Quote:
Originally Posted by TrustySam
Have been reading up to see if how much/little potential there might be for Snap to possibly turn a profit in the future - and a couple of articles were saying that they're struggling to turn a profit because cloud storage is so expensive ... guess Google cloud storage is costing them $400mil/yr?

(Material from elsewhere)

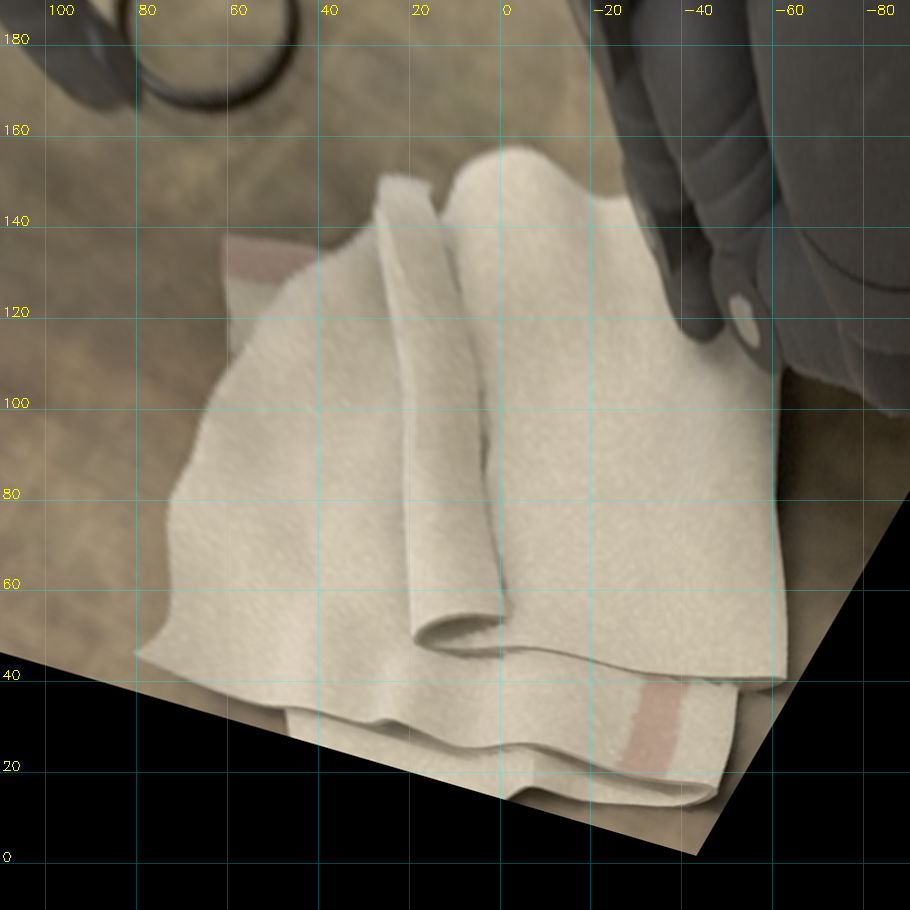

Probably better to buy Google instead?
yeah, i took a look through the S-1 and they spend a large, and increasing, amount google cloud services. from Q1 2015 through Q4 2016 (quarterly basis, globally, DAUs are in millions):
endQ----DAUs--CoR/DAU--Rev/DAU
Mar’15-----81-----0.26-----0.05
June’15-----89-----0.46-----0.06
Sept’15-----99-----0.57-----0.17
Dec’15-----110-----0.59-----0.30
Mar’16-----130-----0.58-----0.30
June’16-----148-----0.64-----0.49
Sept’16-----154-----0.83-----0.83
Dec’16-----161-----0.95-----1.03
cost of revenue (CoR above) is their line item expense that is primarily attributable to those costs*. obviously a big part of whatever $XXB valuation they get is going to be pricing in scenarios where they have yuge revenue growth, but they also are going to have to solve this growing cost/DAU problem. i have absolutely no idea how feasible that part of this is/what reasonable cost paths look like on that side - would be very interested to hear opinions on this.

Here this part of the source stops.